In November 1959, Harvard withdrew from the NDEA student loan program, joining universities from across the country in protest against the affidavit and the limitations on free speech that it entailed.
Two years later, in the fall of 1961, President Nathan M. Pusey ’28 reopened the debate among the faculty, which voted unanimously to reaffirm its boycott.
“Although it will hurt the University to continue to refuse the funds,” government professor Robert G. McCloskey told The Crimson that October, “it is a price we can and must pay.”
THE CONTROVERSY BEGINS
The NDEA emerged within the context of a post-Sputnik frenzy to surpass the Soviet Union in the Space Race, resulting in efforts to beef up math, science, and foreign language departments across the country. In addition to supplying funds to these departments, the act provided generous student loan funding: participating universities would be matched nine dollars in federal grants for one dollar from their own resources.

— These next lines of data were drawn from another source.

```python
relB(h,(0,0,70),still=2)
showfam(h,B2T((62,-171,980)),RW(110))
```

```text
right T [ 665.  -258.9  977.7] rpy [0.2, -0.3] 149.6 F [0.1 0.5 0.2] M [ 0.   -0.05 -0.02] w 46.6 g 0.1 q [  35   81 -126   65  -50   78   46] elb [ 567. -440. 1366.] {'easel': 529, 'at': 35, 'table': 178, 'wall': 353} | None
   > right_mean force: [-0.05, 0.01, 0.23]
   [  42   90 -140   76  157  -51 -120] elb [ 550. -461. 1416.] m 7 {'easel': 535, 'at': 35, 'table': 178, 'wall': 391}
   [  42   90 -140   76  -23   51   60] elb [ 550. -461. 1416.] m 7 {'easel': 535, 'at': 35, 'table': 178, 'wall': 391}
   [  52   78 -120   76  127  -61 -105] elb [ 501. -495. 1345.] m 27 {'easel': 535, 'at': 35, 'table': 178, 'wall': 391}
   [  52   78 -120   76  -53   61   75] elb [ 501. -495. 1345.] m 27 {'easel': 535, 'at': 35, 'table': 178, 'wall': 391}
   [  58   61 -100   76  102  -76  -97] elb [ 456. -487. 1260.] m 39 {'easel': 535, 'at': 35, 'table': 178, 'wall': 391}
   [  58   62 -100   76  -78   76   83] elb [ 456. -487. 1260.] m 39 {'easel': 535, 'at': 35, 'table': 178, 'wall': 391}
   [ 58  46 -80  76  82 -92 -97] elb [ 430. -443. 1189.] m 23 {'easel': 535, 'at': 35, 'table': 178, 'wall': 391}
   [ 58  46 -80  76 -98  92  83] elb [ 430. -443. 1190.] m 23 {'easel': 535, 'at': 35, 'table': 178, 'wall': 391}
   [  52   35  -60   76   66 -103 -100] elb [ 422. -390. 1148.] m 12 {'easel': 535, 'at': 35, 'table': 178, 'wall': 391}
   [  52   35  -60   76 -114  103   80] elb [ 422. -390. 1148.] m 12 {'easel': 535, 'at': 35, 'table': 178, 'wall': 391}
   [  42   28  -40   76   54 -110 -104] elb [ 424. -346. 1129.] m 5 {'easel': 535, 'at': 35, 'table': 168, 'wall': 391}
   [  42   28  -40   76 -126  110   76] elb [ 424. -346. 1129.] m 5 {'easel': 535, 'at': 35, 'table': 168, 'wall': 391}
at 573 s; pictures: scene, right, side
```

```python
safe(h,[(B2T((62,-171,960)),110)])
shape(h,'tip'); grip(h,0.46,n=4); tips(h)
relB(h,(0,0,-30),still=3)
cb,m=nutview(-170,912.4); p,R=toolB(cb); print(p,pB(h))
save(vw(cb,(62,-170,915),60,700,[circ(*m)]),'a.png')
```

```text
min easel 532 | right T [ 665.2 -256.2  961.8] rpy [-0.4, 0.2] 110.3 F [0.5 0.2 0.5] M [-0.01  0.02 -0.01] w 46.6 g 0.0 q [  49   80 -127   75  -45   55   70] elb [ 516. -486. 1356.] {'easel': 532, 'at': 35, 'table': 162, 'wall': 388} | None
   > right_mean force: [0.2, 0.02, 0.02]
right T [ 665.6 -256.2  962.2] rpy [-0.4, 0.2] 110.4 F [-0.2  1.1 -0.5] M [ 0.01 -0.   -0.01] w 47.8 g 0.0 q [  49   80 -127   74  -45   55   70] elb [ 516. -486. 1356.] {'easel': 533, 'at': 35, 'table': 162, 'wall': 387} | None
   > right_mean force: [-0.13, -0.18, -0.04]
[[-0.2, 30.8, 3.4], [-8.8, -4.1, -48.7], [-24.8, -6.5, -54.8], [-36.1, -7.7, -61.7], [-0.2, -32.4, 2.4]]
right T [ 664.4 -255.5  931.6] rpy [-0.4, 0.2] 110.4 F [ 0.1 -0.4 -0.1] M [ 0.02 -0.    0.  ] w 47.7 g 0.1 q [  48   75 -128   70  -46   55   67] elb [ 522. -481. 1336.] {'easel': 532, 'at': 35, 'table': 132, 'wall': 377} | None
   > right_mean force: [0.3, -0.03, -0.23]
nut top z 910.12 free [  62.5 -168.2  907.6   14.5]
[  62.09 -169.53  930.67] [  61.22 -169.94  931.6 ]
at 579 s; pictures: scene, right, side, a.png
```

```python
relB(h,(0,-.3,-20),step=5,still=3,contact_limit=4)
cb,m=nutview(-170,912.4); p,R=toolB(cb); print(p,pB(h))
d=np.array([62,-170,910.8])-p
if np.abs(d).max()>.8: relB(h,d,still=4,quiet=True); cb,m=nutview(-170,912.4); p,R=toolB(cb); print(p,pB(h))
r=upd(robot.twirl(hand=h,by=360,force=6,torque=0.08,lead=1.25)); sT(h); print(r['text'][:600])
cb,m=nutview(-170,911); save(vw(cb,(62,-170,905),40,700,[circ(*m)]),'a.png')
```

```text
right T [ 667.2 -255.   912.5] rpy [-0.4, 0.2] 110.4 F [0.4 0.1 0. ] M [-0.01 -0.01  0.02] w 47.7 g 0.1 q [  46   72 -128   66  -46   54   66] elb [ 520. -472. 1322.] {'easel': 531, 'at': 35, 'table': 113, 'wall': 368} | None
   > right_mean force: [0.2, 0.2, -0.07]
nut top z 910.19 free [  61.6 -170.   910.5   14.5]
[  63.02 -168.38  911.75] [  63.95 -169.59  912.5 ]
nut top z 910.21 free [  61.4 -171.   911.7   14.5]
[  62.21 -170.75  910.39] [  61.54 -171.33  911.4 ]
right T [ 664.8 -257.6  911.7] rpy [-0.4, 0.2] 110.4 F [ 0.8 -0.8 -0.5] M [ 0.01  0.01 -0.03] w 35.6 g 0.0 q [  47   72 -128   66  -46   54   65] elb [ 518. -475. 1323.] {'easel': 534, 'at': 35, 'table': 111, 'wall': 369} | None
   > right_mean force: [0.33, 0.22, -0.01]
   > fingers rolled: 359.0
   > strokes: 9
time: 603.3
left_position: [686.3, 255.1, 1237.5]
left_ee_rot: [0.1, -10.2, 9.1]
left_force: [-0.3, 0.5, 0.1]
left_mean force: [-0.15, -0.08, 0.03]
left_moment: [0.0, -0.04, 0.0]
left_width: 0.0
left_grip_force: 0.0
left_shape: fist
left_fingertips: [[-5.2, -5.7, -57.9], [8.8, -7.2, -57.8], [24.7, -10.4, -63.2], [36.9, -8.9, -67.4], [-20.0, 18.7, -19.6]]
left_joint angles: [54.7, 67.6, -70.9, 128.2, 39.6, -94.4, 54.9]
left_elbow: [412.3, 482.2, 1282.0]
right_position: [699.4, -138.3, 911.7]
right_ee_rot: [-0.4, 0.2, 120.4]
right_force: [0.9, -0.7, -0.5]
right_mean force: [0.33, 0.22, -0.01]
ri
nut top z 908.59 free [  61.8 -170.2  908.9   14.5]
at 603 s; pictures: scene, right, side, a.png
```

Yet Title X, Section 1001 (f) of the NDEA cited two stipulations for loan recipients. An individual could not receive funds “unless such individual...has executed and filed with the Commissioner an affidavit that he does not believe in, and is not a member of and does not support any organization that believes in or teaches, the overthrow of the United States Government by force or violence or by any illegal or unconstitutional methods.” The individual also had to “solemnly swear (or affirm) that I will bear true faith and allegiance to the United States of America.”
Before coming to Harvard, Pusey established himself as an outspoken opponent of Senator Joseph R. McCarthy while he was president of Lawrence College. Still, in 1958, the year the Act was passed, Pusey accepted the funding, lauding “the high motives which prompted Congress to pass the...Act” while simultaneously describing the loyalty oath as “rude and unworthy of Congress” and “a direct personal affront.”
But by September 1959, the faculty became more vocal about the apparent inconsistency between criticizing the loyalty oath requirement and benefiting from the funds. After the failure of the bill to remove the loyalty oath proposed by then-Senator John F. Kennedy ’40, the faculty became more critical of Pusey’s accommodating stance.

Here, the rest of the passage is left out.